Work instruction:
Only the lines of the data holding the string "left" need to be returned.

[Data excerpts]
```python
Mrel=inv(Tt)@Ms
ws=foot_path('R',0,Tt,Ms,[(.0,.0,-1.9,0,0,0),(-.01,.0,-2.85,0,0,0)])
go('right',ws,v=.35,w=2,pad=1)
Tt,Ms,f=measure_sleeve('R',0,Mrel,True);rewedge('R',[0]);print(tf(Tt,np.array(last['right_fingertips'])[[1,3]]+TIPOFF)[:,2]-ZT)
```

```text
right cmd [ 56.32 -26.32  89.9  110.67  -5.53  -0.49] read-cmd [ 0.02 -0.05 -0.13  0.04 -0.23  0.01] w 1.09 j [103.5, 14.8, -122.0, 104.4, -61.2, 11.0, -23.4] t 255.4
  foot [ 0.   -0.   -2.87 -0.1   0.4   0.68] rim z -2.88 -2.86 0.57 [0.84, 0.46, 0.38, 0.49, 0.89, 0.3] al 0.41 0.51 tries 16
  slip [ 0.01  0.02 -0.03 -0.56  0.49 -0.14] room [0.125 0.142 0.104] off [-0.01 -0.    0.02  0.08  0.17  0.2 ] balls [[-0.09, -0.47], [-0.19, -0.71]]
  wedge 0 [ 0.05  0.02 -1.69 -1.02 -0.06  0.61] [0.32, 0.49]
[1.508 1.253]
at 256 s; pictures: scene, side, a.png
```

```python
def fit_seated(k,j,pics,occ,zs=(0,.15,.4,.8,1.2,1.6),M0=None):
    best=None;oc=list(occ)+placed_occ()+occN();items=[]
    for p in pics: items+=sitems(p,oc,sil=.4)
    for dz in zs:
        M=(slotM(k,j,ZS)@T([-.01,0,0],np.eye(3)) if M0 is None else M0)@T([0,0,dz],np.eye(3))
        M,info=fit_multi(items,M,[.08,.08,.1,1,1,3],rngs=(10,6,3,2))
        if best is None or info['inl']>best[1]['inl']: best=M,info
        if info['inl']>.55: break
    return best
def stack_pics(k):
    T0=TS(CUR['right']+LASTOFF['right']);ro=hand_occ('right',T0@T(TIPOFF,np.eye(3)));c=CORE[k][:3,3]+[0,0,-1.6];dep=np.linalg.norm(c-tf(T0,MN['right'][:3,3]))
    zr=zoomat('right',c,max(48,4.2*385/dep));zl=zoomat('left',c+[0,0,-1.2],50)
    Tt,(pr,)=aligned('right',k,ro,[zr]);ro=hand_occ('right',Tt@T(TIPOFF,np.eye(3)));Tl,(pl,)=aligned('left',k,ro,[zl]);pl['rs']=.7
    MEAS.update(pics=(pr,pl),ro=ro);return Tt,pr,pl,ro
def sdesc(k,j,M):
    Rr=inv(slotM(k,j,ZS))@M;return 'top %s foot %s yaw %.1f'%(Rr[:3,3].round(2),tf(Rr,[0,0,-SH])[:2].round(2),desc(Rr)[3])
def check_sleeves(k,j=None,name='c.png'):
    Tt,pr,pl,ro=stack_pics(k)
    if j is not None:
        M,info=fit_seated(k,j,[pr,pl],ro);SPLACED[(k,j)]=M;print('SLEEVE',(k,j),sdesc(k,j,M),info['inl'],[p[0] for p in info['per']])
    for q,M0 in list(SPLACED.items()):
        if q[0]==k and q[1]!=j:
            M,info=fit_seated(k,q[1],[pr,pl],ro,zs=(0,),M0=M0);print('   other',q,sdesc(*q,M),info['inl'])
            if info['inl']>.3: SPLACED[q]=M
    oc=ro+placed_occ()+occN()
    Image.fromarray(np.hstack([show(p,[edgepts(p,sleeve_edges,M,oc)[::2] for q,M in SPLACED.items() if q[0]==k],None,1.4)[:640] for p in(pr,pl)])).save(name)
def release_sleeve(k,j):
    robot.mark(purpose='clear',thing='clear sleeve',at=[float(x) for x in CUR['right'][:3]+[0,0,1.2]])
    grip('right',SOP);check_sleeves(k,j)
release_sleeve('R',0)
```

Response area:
    zr=zoomat('right',c,max(48,4.2*385/dep));zl=zoomat('left',c+[0,0,-1.2],50)
    Tt,(pr,)=aligned('right',k,ro,[zr]);ro=hand_occ('right',Tt@T(TIPOFF,np.eye(3)));Tl,(pl,)=aligned('left',k,ro,[zl]);pl['rs']=.7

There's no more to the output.